Mind the Gap: Can Frontier LLMs Pass a Standardized Office Proficiency Exam?
For researchers and developers of LLM-based office automation agents, this work provides a rigorous benchmark revealing that current models are far from reliable fine-grained document automation.
The paper introduces a benchmark based on China's National Computer Rank Examination (NCRE) to evaluate LLMs on office automation tasks, finding that current frontier LLMs achieve at most 36.6% score rate, while a stronger agentic system reaches 68.8%, still far below the 95.5% community reference.

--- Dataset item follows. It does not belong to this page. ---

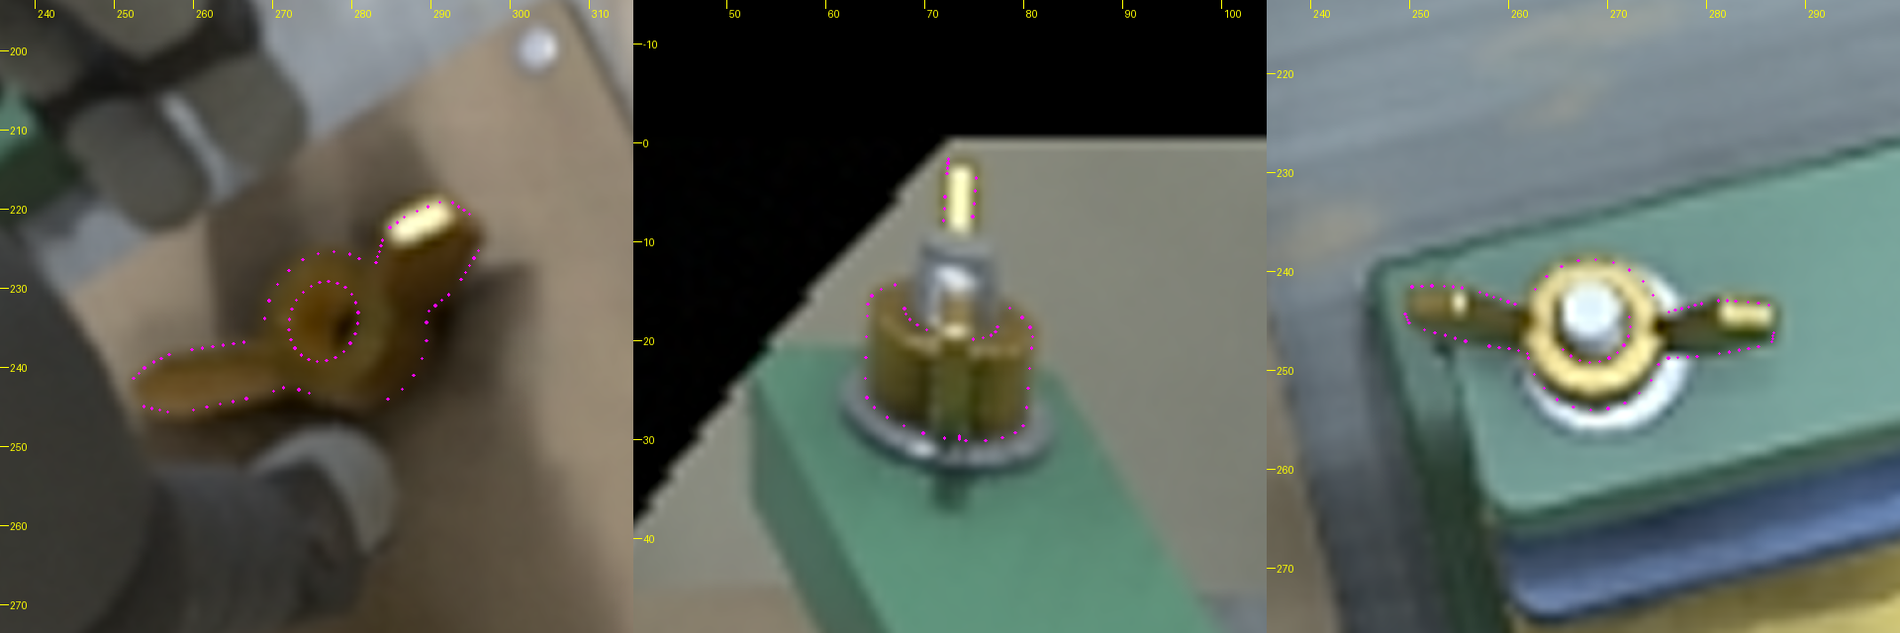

The deployment of Large Language Model (LLM) agents for computer automation is accelerating, yet their ability to navigate complex, professional-grade productivity software is largely untested. We argue that Office automation is an ideal environment for benchmarking document-automation capability, as it requires long-horizon planning and reasoning, precise parameter configuration, and multi-application integration. To quantify this capability, we introduce an evaluation based on China's National Computer Rank Examination (NCRE), featuring 200 comprehensive practical-operation tasks across Word, Excel, and PowerPoint. Each task is scored on a 100-point rubric scale using 7,118 machine-gradable criteria, and Score Rate (SR) denotes the mean percentage of rubric points earned across these tasks. We benchmark 7 frontier LLMs and observe stark limitations: single-turn models score a maximum of 36.6%. A stronger agentic system with execution feedback, iterative repair, and broader Office automation access reaches 68.8%, but remains below the 95.5% community-reference score used as a scoring sanity check. Ultimately, our experiments demonstrate that despite recent advancements in code generation, achieving reliable fine-grained Office document automation remains a significant challenge for current code-generating LLM and agent systems.